Commitment to A Major Customer

If you can lock in a major customer, they may be willing to fund your development. In exchange, they may want to adapt your production process to their exact specs, receive exclusive distribution rights, or get dedicated support. This commitment may be tied into an early licensing deal or white-label agreement.

You'll also gain the advantage of reducing the risk of your investment by locking in a guaranteed minimum return.

Ask a Lawyer

The best funding option is ultimately a personal decision based on your unique goals and risk tolerances. Consulting with an experienced business lawyer who has seen many businesses succeed and fail can help you make an informed decision about what's right for you. Post your legal need through a job on UpCounsel to find a highly qualified lawyer in your area.

Revenue-Based Financing

Revenue-based financing (RBF) offers an alternative for startups with predictable income but reluctance to give up equity. In an RBF arrangement, investors provide capital in exchange for a percentage of future revenue until a predetermined return cap is reached—usually 1.5x to 3x the original investment.This model is particularly attractive to SaaS and subscription-based businesses with consistent cash flow. RBF does not dilute ownership, and payments fluctuate with income, easing the burden during slow months. However, startups must ensure that the terms don’t hinder their ability to reinvest in growth.

Frequently Asked Questions

1. What is the best funding option for early-stage startups? It depends on your business model and risk tolerance. Self-funding, grants, and friends/family investment are common early-stage options due to their accessibility and low cost.
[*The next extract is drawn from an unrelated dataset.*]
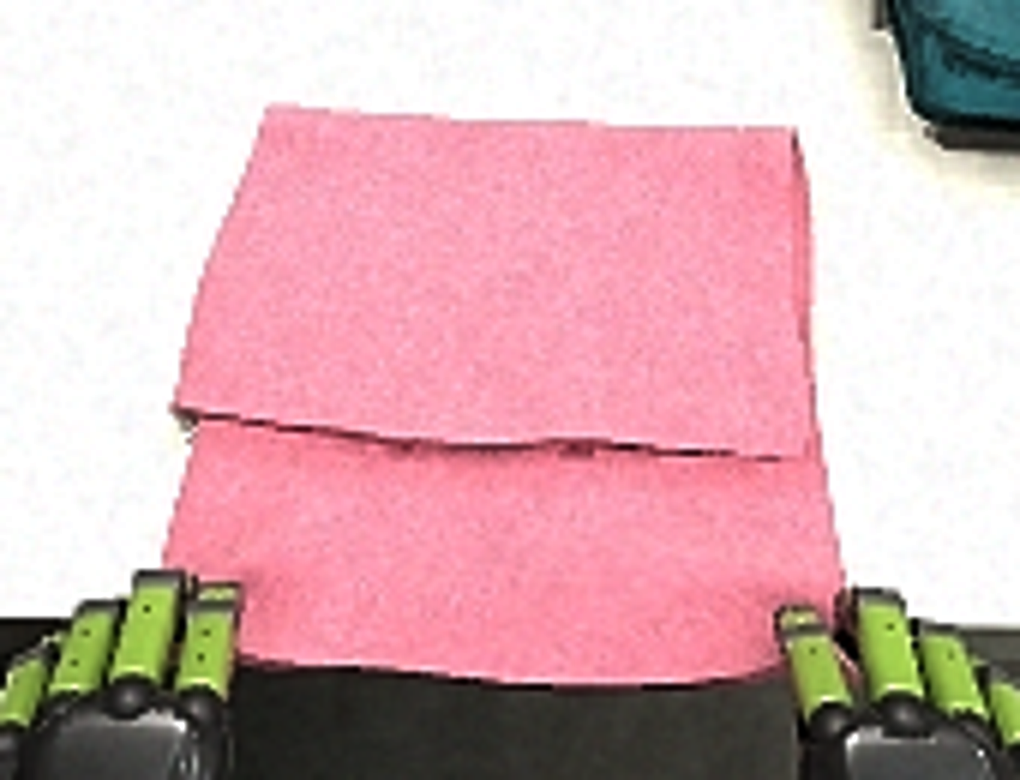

2. Can I combine multiple funding sources for my startup? Yes, many founders use a mix of funding sources—such as bootstrapping, grants, and loans—to cover different phases of their business growth.

3. How do I find grants specifically for my industry or demographic? Use databases like Grants.gov, check with state/local economic development agencies, or explore targeted programs like Amber Grants or SBIR/STTR.

4. What should I include in a startup pitch for competitions or investors? Focus on your problem/solution, market size, business model, traction, and team. Use a compelling story and visuals to make your pitch memorable.

5. Is equity crowdfunding a good choice for startups? It can be, especially for consumer-facing companies with a strong community. However, be prepared to meet regulatory requirements and manage a large number of shareholders.